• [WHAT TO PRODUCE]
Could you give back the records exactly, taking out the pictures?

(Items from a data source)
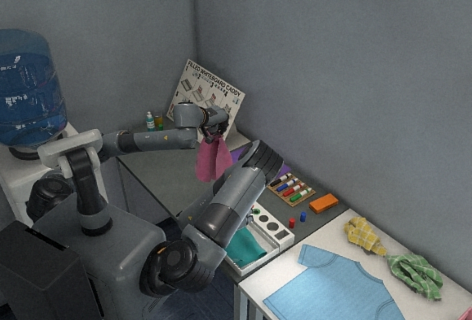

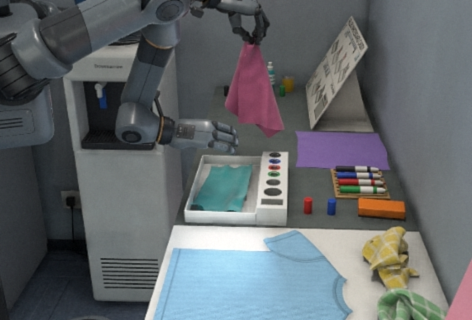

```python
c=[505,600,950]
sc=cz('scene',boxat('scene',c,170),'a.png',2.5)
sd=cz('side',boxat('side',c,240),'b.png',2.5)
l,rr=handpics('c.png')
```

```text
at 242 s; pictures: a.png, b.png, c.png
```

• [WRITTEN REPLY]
```python
c=[505,600,950]
sc=cz('scene',boxat('scene',c,170),'a.png',2.5)
sd=cz('side',boxat('side',c,240),'b.png',2.5)
l,rr=handpics('c.png')
```

```text
at 242 s; pictures: a.png, b.png, c.png
```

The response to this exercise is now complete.